Lambchop – Aw Cmon / No You Cmon
Nashville collective Lambchop are no stranger to difficult concept albums. Their much-admired 2000 release Nixon, near as anyone can tell, wasn’t actually about Nixon, and their latest, the heavily instrumental pair of simultaneously released albums Aw Cmon and No You Cmon, has its origins in a score that frontman Kurt Wagner composed to accompany F.W. Murnau’s silent film, Sunrise. Appropriately, these releases feel like an indie auteur’s skewered, offsides view of what a silent film soundtrack might be like; it’s vague and arch, minimalist even in its larger moments.

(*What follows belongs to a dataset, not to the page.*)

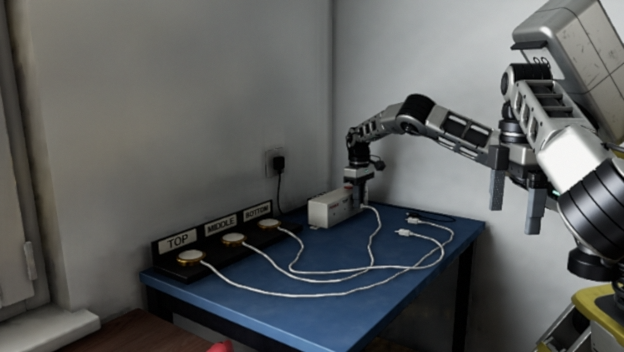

While the discs are intended as a sort of Double Fantasy call-and-response-type concept album, neither bears much obvious relation to each other thematically, though musically they’re decidedly of a piece. Both mix low-key instrumentals with even lower-key ballads, with lots of guitars, loungey pianos, ineffably lovely string passages and passing nods to jazz and rock thrown in. The band’s previous inclinations toward both alt-soul and countrypolitan have been tamped down dramatically; even the more lush orchestral tracks feel muted.

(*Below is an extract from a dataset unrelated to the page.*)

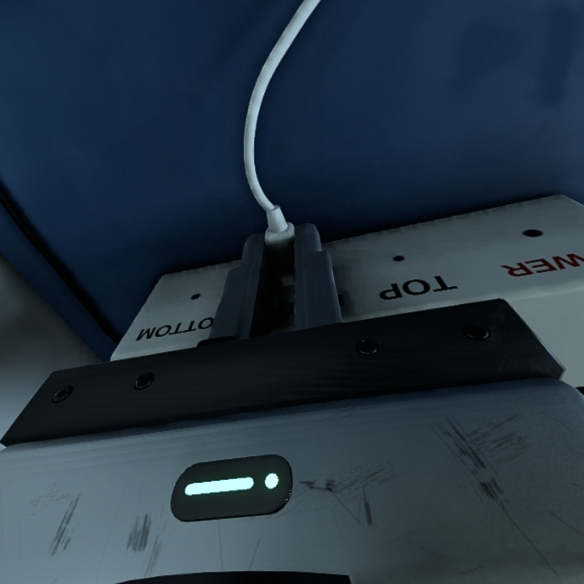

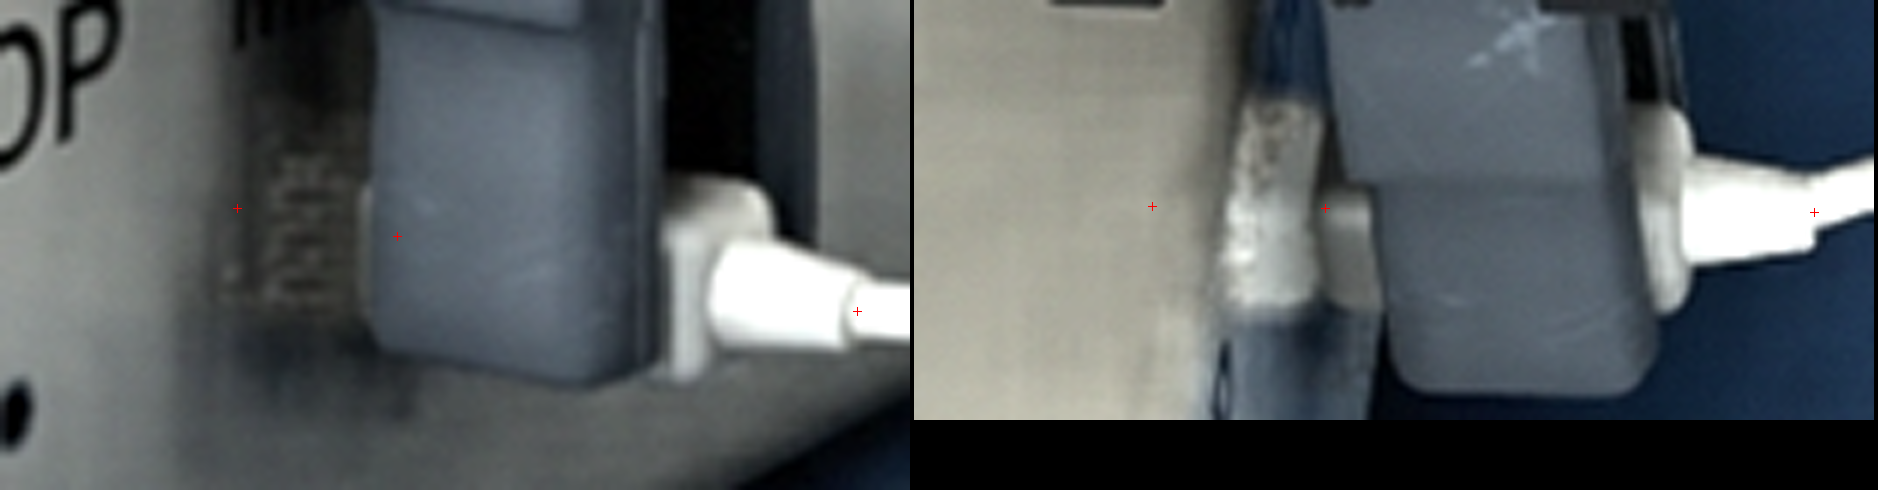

The two discs eventually begin to take on lives of their own. Aw Cmon is more depressing; No You Cmon is more lively, though this isn’t saying a lot. And while the discs ultimately prove to be more complicated than might have seemed on first listen, they’re chillier, too, both accomplished and remote at the same time.

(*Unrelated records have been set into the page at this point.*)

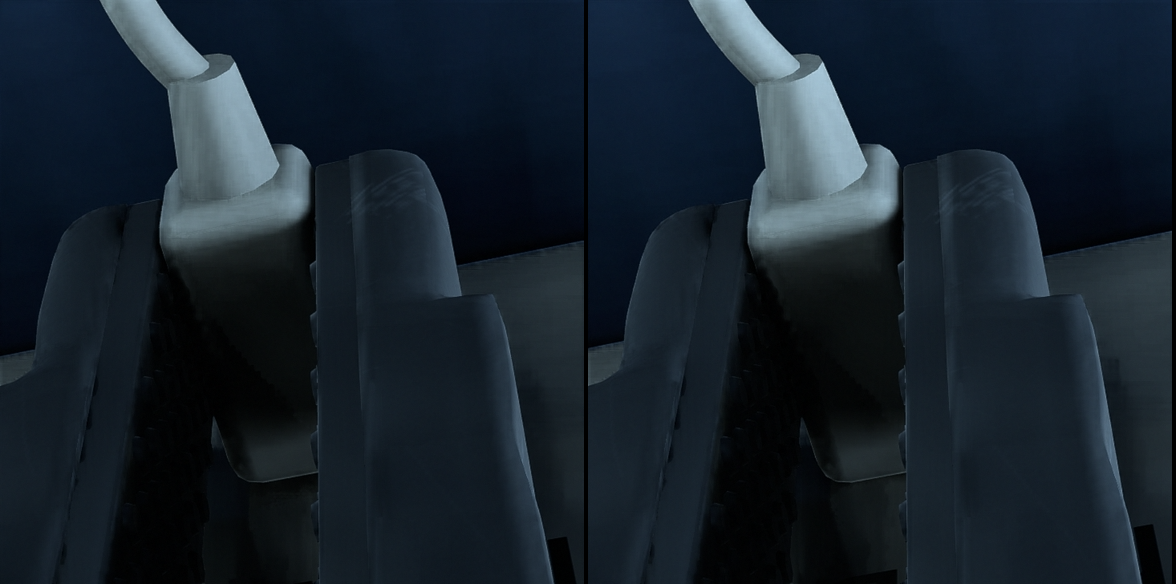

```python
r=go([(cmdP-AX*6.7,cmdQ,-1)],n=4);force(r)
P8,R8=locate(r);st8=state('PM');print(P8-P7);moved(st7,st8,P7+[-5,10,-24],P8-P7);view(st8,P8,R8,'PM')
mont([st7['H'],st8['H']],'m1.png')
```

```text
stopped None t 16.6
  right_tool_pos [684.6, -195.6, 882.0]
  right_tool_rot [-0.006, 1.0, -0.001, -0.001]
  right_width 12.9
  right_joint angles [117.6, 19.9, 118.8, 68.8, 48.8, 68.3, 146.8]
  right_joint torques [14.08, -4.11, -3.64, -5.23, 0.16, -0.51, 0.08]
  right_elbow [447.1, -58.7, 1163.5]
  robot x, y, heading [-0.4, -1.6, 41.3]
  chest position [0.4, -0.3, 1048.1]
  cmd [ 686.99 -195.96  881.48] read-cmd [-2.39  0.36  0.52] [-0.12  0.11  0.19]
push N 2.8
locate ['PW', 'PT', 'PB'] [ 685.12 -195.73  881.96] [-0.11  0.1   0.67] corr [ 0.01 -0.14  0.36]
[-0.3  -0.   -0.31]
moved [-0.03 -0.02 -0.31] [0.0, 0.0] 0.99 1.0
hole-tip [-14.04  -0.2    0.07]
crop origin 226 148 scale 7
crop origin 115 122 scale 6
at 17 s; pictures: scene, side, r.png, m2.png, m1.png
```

For such an admirably ambitious outing, Aw Cmon and No You Cmon are oddly uneventful, though there are exceptions. The instrumental track “Timothy B. Schmidt” is probably the first-ever shoutout to the erstwhile Eagles bassist; both “Action Figure” and “Under A Dream Of A Lie” are simple and lovely; and the pleasantly creepy “The Gusher” sounds like the old “Mary Tyler Moore Show” theme (“Who can turn the world on with her smile?”) reinvented by the Tindersticks.